Un Livre Que J'ai Lu (185) : Le Club Du Suicide (Robert Louis Stevenson)
Robert Louis Stevenson, qui nous a fait voir le diable dans cette petite histoire bien ficelée (ici), est né en 1850, la même année qu'un certain Guy de Maupassant qui avait un penchant certain pour le suicide. Bien qu'agnostique, l'auteur écossais semble particulièrement enflammer par la figure du diable. En effet, dans cette nouvelle que nous allons commenter, Robert Louis Stevenson s'en réfère régulièrement et de manière presque naturelle. Il faut dire qu'en ce temps, en littérature, le diable était un personnage agréable à mettre en scène. Dans cette histoire macabre, Robert Louis Stevenson nous fait pénétrer dans une petite société très secrète qui pratique une discipline qui selon l'Eglise, entraîne dangereusement les âmes au bord du grand précipice. " Je connais la porte secrète de la mort", dit Godall à ses deux nouveaux amis, avant de les conduire dans cette petite société très secrète, qui pratique le suicide. Pour les intimes, cette petite société très secrète se nomme "Le Club du suicide". Guy de Maupassant, dans "L'Endormeuse", a nommé la chose, Oeuvre de la mort volontaire. On peut préciser que dans notre histoire, l'un des personnages porte le nom de Malthus, en référence à Thomas Malthus qui au XVIIIème siècle, théorisa une politique active de contrôle de la natalité pour maîtriser la croissance de la population. Et ce Malthus, membre de ce fameux club qui propose la mort assisté, va être désigné, par le sort des cartes, comme suicidé officiel.

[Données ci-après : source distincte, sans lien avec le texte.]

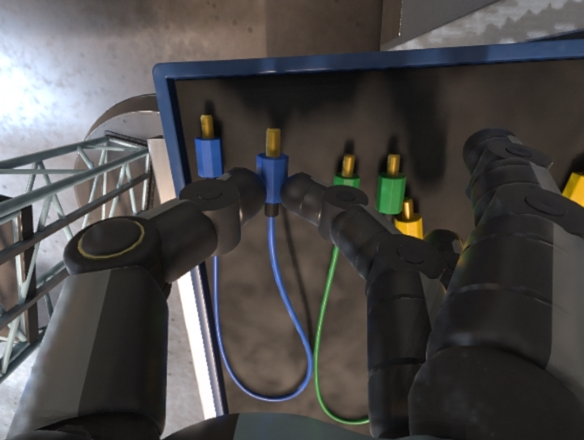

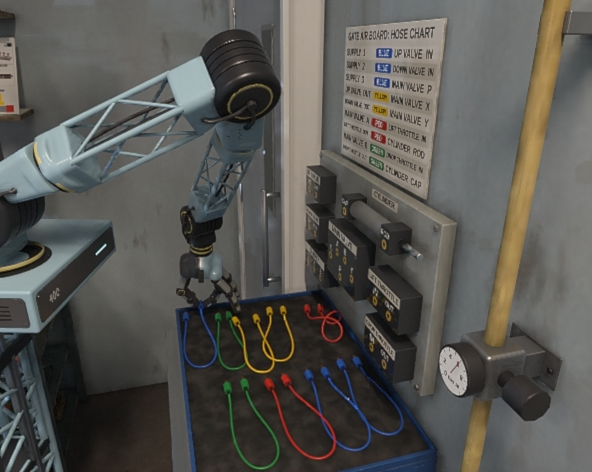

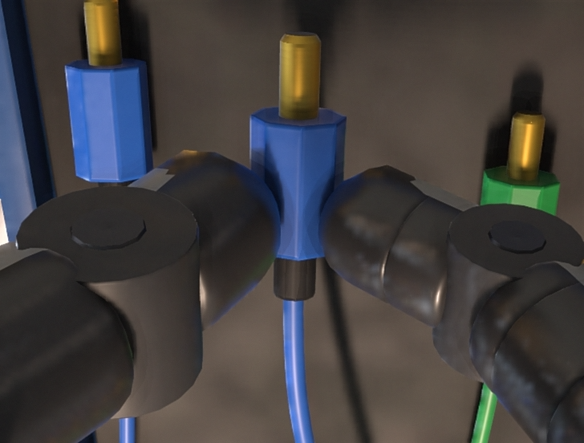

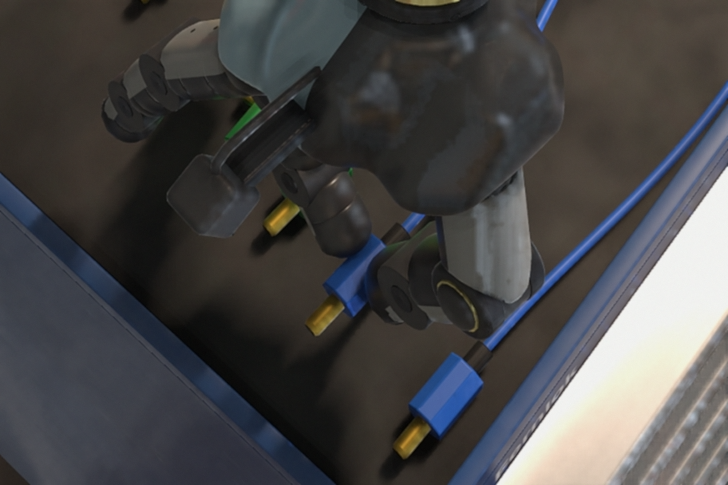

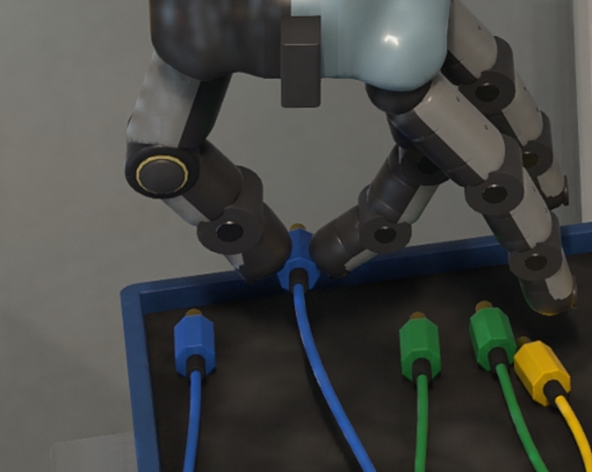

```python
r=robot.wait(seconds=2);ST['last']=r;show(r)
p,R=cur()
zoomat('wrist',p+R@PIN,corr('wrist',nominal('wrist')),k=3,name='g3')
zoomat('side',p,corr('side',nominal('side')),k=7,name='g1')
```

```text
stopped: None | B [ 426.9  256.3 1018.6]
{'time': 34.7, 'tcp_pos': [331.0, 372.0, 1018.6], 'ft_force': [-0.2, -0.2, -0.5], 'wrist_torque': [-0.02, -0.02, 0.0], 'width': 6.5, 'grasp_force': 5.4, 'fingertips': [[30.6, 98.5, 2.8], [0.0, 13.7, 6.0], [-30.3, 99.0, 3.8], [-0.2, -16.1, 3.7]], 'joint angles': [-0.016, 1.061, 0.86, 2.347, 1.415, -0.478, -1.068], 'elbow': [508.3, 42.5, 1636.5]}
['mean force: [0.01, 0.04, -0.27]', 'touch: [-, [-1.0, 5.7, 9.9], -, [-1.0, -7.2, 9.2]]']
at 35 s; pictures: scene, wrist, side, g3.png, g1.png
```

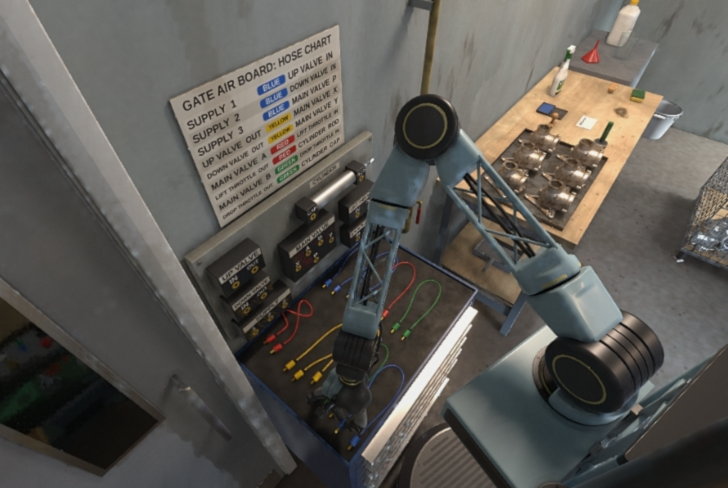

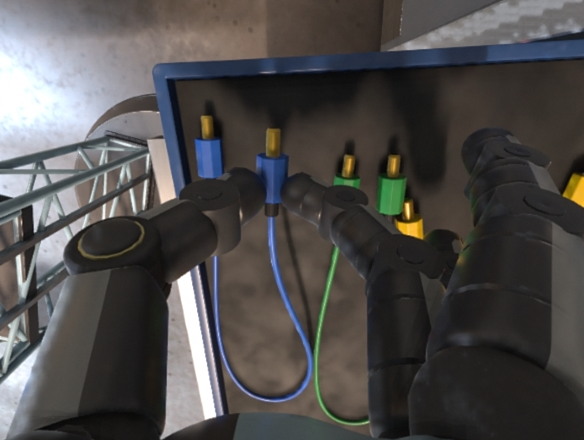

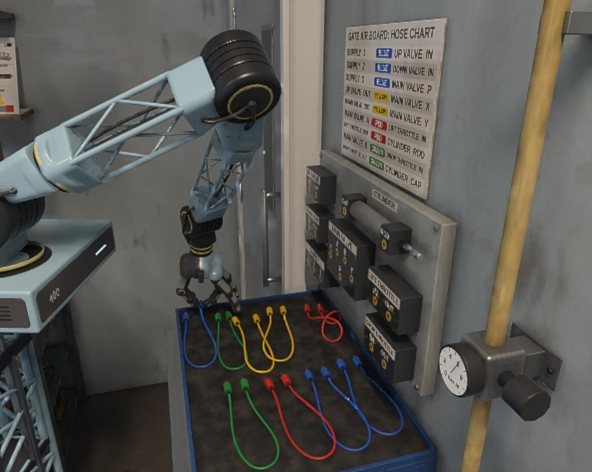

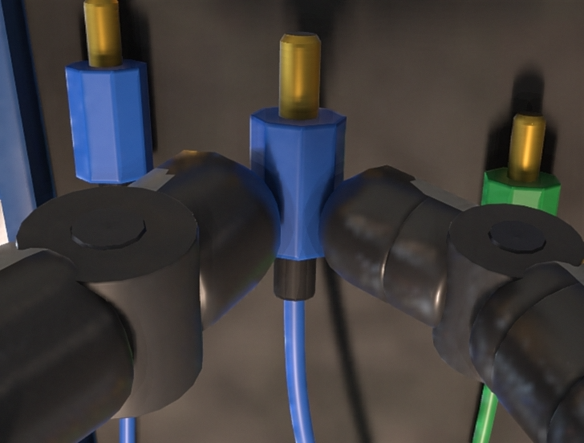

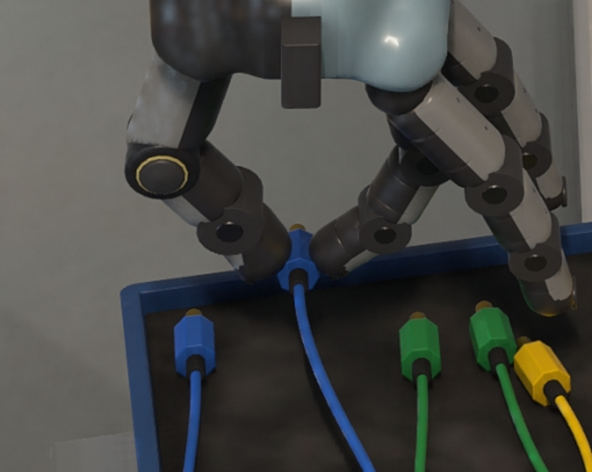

Cette histoire, politique par sa nature, est divisée en trois parties où la seconde partie et la troisième partie amènent, par des destins différents, à la centralité narrative développée dans la première partie. Tout se relie dans le dénouement de la troisième partie. En effet, dans la seconde partie, un jeune américain bien fortuné, en voyage à Paris, va se faire piéger. L'aide que lui apportera un certain docteur nommé Noël, le rapprochera d'un certain prince qui au début de cette nouvelle, fut mené à connaître ce club très particulier. Ce rapprochement, fortuit, aura pour conséquence de nous mener à comprendre quel horrible personnage est le président de ce fameux club. Lequel, dans la troisième et dernière partie, jouera sa vie dans un duel à l'épée proposé par le prince en question. Pareille architecture narrative peut déboussoler le lecteur mais Robert Louis Stevenson est comme ce cuisinier expérimenté, qui par sa manière de faire, travaille séparément chaque ingrédient afin de les disposer soigneusement dans l'assiette de sorte qu'aucun n'empiète sur les autres et qu'ensemble, dans une habile combinaison, offre aux convives, l'image d'un plat savant voire indéfinissable, et qui à chaque bouchée, devient à la fois plus intelligible et plus mystérieux.
Robert Louis Stevenson nous conte en réalité la fascination qu'exerce la mort sur les hommes. Elle est, dit-il, une porte de sortie à cette vie qui n'est qu'un théâtre où les hommes jouent les bouffons aussi longtemps que ce rôle les amuse. Ironie qui peut nous faire penser à celle que Dante magnifia dans son tryptique poétique sur l'au delà. Bien entendu l'euthanasie, qui est le vocable usité de nos jours pour parler de mort provoquée, est la légalisation du club du suicide. Stevenson ironise sur le sort accordé à ceux qui adhèrent à ce club, puisque un fumoir introduit ces pauvres diables en quête d'anéantissement. Et fort judicieux de la part de l'auteur concernant le président de ce fameux club, puisqu'il finira par valider la sentence du Christ sur l'épée.